“Ferguson and his party are no more . . .”

Col. William Campbell to Col. Arthur Campbell, October 20, 1780

William Campbell (1745-1781) was born in Augusta County, Virginia. In about 1767 he settled at Aspenvale, about twenty miles east of Abingdon in the Holston River region of what was then Fincastle County. Campbell served as a captain of the Virginia militia in Dunmore’s War. He signed the Fincastle Resolves in January 1775 and raised a company of riflemen, with which he marched to Williamsburg. Commissioned a captain in the First Virginia Regiment, he remained in eastern Virginia for a year (during which he married Patrick Henry’s sister Elizabeth) and then resigned to return to the Holston country. When Washington County, Virginia, was created in 1777, he was made lieutenant colonel of the militia.  In April 1780 he was named colonel. In September 1780 he assumed command of several companies of Virginia riflemen in the march against Ferguson, and was the senior officer on the field at Kings Mountain. He writes here to his brother-in-law Arthur Campbell (1743-1811), also a militia colonel on the Holston frontier.

 

Wilkes County, Camp on Brier Creek, Oct. 20th, 1780.

Dear Sir:

Ferguson and his party are no more in circumstances to injure the citizens of America. We came up with him in Craven County, South Carolina, posted on a height, called King’s Mountain, bout twelve miles north of the Cherokee Ford of Broad river, about two o’clock in the evening of the 7th inst., we having marched the whole night before.

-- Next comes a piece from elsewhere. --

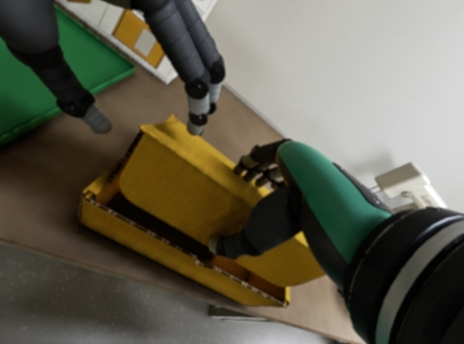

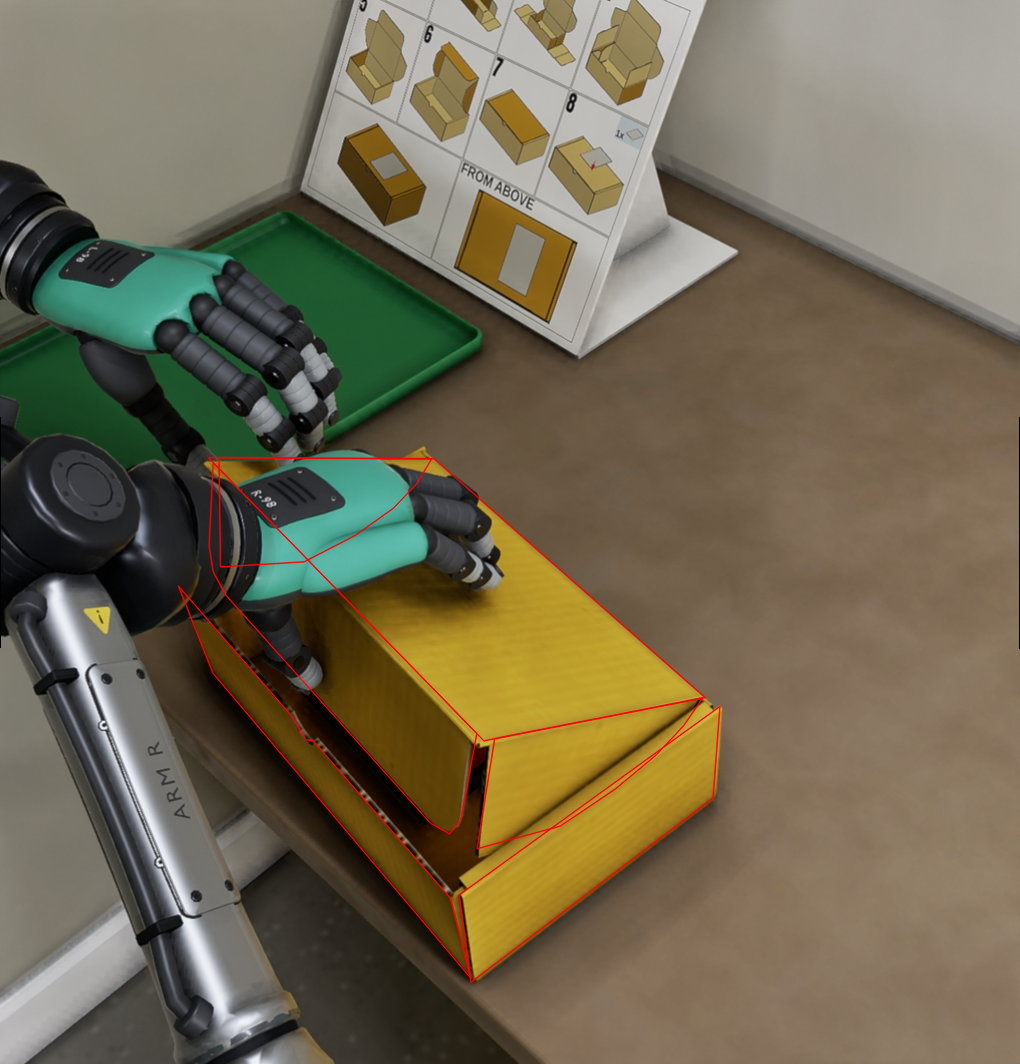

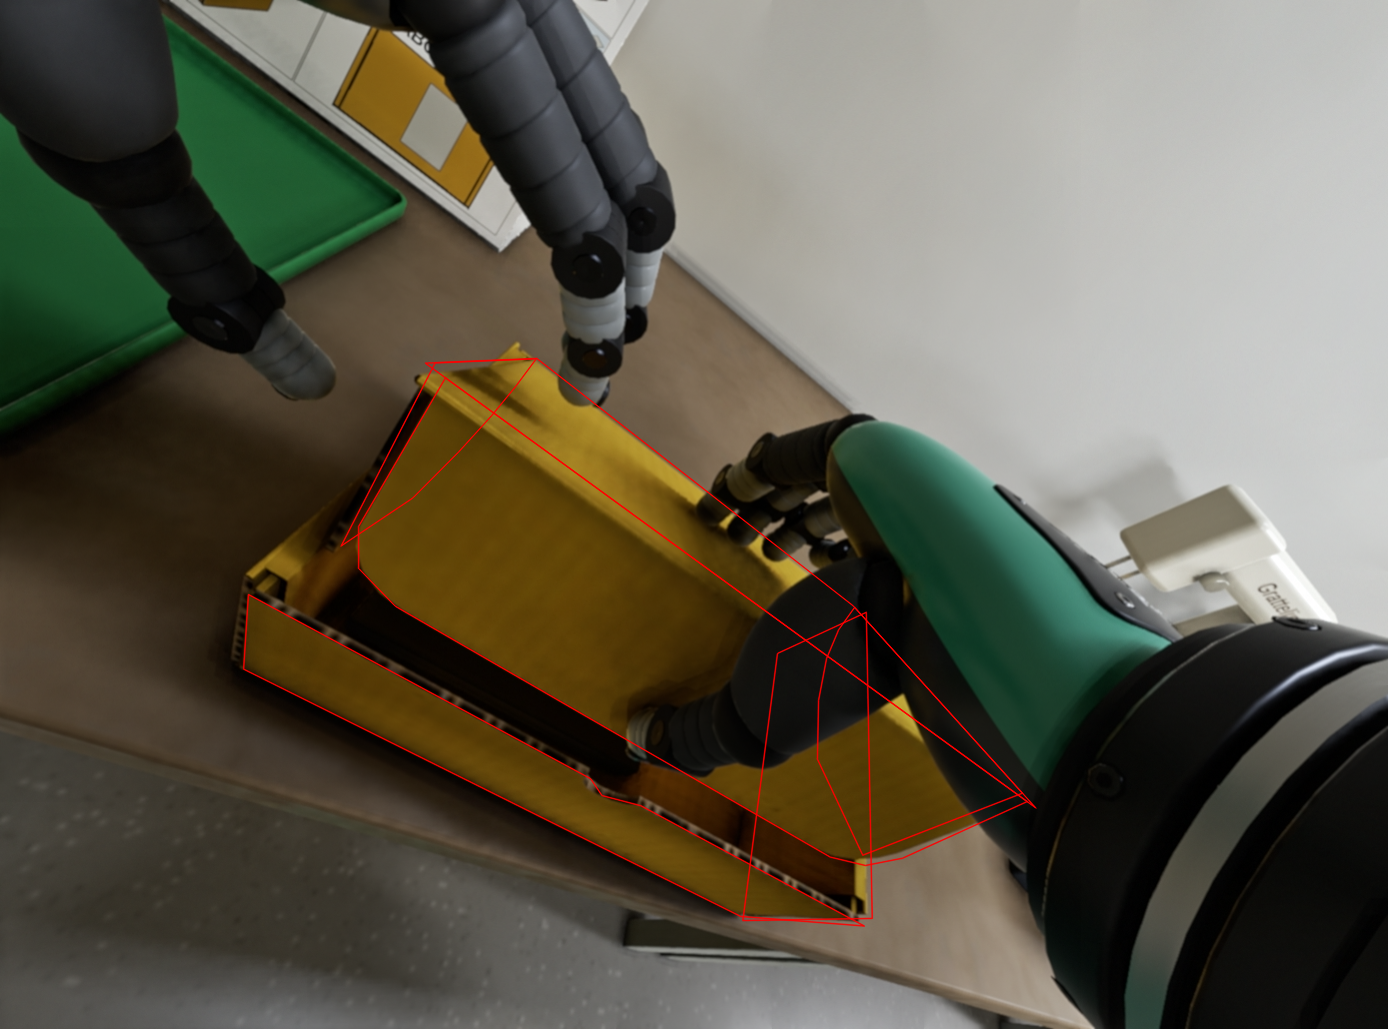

Col. Shelby’s regiment and mine began the attack, and sustained the whole fire of the enemy for about ten minutes, while the other troops were forming around the height upon which the enemy were posted. The firing then became general, and as heavy as you can conceive for the number of men. The advantageous situation of the enemy, being the top of a steep ridge, obliged us to expose ourselves exceedingly; and the dislodging of them was almost equal to driving men from strong breast-works; though in the end we gained the point of the ridge, where my regiment fought, and drove them along the summit of it nearly to the other end, where Col. Cleveland and his countrymen were. They were driven into a huddle, and the greatest confusion; the flag for a surrender was immediately hoisted, and as soon as our troops could be notified of it, the firing ceased, and the survivors surrendered themselves prisoners at discretion.

We fought an hour and five minutes, in which time two hundred and twenty-five of the enemy were killed, and one hundred and thirty wounded; the rest, making about seven hundred regulars and Tories, were taken prisoners. Ferguson was killed near the close of the action. The victory was complete to a wish; and I think it was won by about seven hundred men, who fought bravely. I have lost several of my brave friends, whose death I much lament. Maj. Edmondson will give you their names, though I must myself mention Capt. Edmondson, his two brothers, and Lieut. Bowen. My regiment has suffered more than any other in the action. Our loss in the field was, altogether, about thirty killed, and sixty wounded. I must proceed on with the prisoners until I can in some way dispose of them. Probably I may go on to Richmond, in Virginia[.]

 

Lyman Draper, King’s Mountain and Its Heroes (Cincinnati: Peter G. Thomson, 1881), 562.